Saturday, 8 August 2015
PORTUGAL: Low-cost Airlines Boost Green Travel To The Azores
No longer a pipe dream for nature lovers on a budget, travel to the Azores’ lush forests, lakes, volcanic craters and whale-watching spots has been given a major boost by the debut of low-cost airlines in March.
Since April, the Ponta Delgada airport in the Atlantic archipelago’s capital of 250,000 residents has seen 33.6 percent more passengers than the same period last year. The hotel business is booming too, with a 35.2 percent jump in revenues.
Previously, travelers wanting to partake in whale- and dolphin-watching off the Portuguese islands had to travel on far costlier national and regional airlines to reach the Azores. “I have long dreamed of the Azores. A friend told me about the new low-cost flights and I flew here for 100 euros ($110),” beamed Italian tourist Pamela Massi, 33, marveling as she watched dolphins playing with the bow of her speedboat in the clear blue water below.

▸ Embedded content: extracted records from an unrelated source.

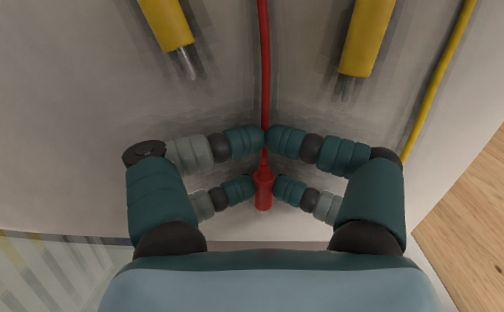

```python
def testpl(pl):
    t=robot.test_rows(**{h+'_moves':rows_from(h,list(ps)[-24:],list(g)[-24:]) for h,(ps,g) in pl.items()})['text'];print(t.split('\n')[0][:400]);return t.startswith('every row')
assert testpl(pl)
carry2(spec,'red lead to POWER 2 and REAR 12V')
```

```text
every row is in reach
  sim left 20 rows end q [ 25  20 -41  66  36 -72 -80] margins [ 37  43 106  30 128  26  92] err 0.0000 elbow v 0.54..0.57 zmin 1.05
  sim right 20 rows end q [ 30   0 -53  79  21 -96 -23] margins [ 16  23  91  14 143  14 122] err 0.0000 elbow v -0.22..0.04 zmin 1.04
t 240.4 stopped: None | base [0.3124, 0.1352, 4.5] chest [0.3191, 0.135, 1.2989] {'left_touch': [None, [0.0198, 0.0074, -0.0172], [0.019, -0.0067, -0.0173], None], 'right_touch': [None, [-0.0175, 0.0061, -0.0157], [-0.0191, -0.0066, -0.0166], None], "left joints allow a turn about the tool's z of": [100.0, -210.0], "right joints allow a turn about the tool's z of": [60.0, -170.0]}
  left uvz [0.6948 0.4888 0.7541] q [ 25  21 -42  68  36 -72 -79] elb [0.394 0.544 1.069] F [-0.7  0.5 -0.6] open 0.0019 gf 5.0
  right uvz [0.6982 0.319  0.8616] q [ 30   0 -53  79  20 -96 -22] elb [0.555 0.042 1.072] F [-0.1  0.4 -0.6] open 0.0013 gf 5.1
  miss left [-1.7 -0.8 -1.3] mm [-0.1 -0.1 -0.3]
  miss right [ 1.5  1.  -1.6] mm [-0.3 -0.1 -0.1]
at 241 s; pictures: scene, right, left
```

“It really is a special place, and the nature here is beautiful,” Massi, an environmental engineer, said off the coast of Sao Miguel, the largest of the Azores’ nine islands.

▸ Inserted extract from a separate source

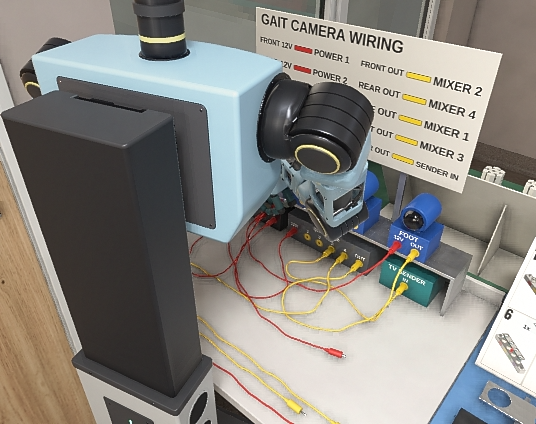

“We were in New Zealand last year, and for two days we looked in vain for whales,” said Tineke Intzveld, a Dutch traveler in her 60s.
“Here you see them just 15 kilometers from the coast!” she said, overjoyed to be so near a group of sperm whales, the world’s largest toothed predators.
The influx is good news for Futurismo, the company that organizes the sea excursions that became a local speciality after traditional whale hunts ended in 1986.
Commercial director Rosa Costa said Futurismo had long been waiting for low-cost airlines to start operating flights to the Azores, though it was “still too early” to measure their impact on a business that already takes in a million euros a year.
“But no one here wants the area to become a mass tourism destination. The big challenge will be to set a limit to our capacity and stick to it,” said Costa, whose company takes up to 250 people a day out to sea to look for whales, dolphins and turtles.
At just two hours’ flight from Lisbon and four from the United States, the Azores were visited by 350,000 people in 2014, making it Portugal’s least-frequented region with just 2.1 percent of the southern European country’s tourism market.
While the travel opportunity created by low-cost airlines is a dream come true for many enthusiasts, the influx may ultimately pose an environmental challenge to the islands’ pristine natural beauty – even though locals vow to keep tourism green.
The islands currently have a hotel bed capacity of 10,000, and pending approval from the authorities some 20 new investment projects would soon create 1,800 more.
Local leaders have already set the limit at 15,000.
“We caught the wave at the right time because low-cost airlines do a lot of promotion to make their operations profitable,” said Joao Reis, days after he inaugurated his Santa Barbara Eco-Beach Resort on Sao Miguel’s northern coast.
The 37-year-old invested two million euros in building the resort’s 15 hillside villas, using 95 percent recyclable materials including cork coverings, basalt and local woods.
The Portuguese mainland native sees his resort as a sustainable alternative to “a traditional hotel that would destroy the surrounding environment,” he said.
With the villas fully booked until the end of the summer, Reis said “the tourism influx should double or even triple in the coming years, but the Azores will remain a niche market” for hikers, surfers and divers.
Local authorities say the islands are ready for the “calculated risk” they face.
“Our environmental protection laws enable us to face the new situation confidently,” local tourism and transport chief Victor Fraga said.
For instance, under a two-year-old directive, tourists who want to visit Caldeira Velha’s natural hot springs and their emerald green surroundings must pay for access.
Diogo Caetano, who heads the Friends of the Azores association, admits the region and its economy could benefit from tourism development, but he is concerned about “some more sensitive areas, which are now in danger.”
The 35-year-old geologist is worried about the panoramic viewpoint overlooking the Sete Cidades lake, where tourists gather to admire two adjacent lakes with completely different colors – one blue, the other green.
The site’s beauty is overshadowed by a massive concrete hotel abandoned in the 1990s, making it a terrible symbol of the destructive building work carried out in the past.
“We must be vigilant so that we ensure that neither the environment nor the idyllic image that attracts tourists is harmed,” Caetano said.